Il y a, bien sur, quelques vendeurs d'herbes, pas de "pot" ni de "hasch" malheureusement, qui prétendent soigner, voir même guérir, le cancer de la prostate par l'absorption de "pain de vie" ou de quelques graines miracles. Si cela était vrai, plus personnes ne mourrait de cette maladie depuis belle lurette.
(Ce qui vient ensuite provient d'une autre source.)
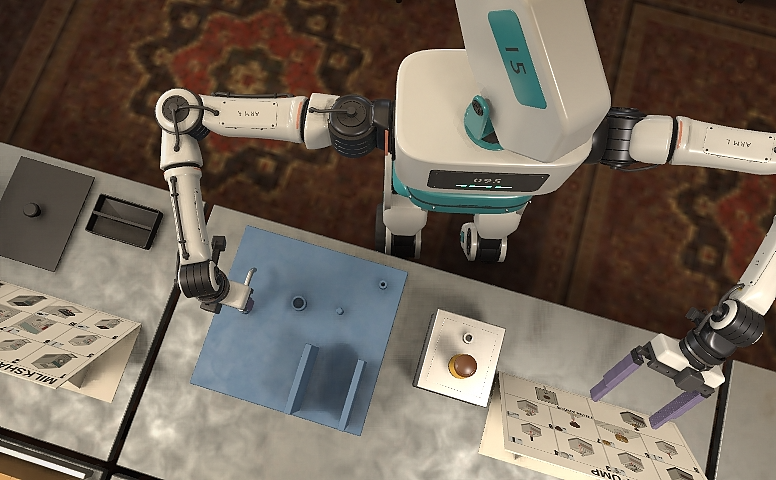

D'autres sites encore me prédisent d'atroces douleurs dans les os que l'on parviendra peut-être à rendre supportable avec la "chimio" mais au prix d'une kyrielle d'effets secondaires plus dégradants les uns que les autres. C'est à souhaiter que Paco Raban se trompe et que la station MIR me tombe sur la tête plutôt que sur la ville de Paris au mois d'août prochain.

Il y a aussi sur le net, une querelle qui oppose un certain docteur Roy aux autres urologues de la vieille capitale, sur un traitement à l'iode radioactif, qui serait pratique courante aux États-Unis, mais qui en est encore à ses premiers balbutiements au Québec. C'est le seul filon que j'entends approfondir. Pour ce qui est des autres sites visités, je m'en tiens à ma philosophie personnelle: "Faire et laisser braire". Pour le reste je m'en remet au spécialiste qui me soigne et à la vie, qui a toujours bien pris soin de moi dans le passé.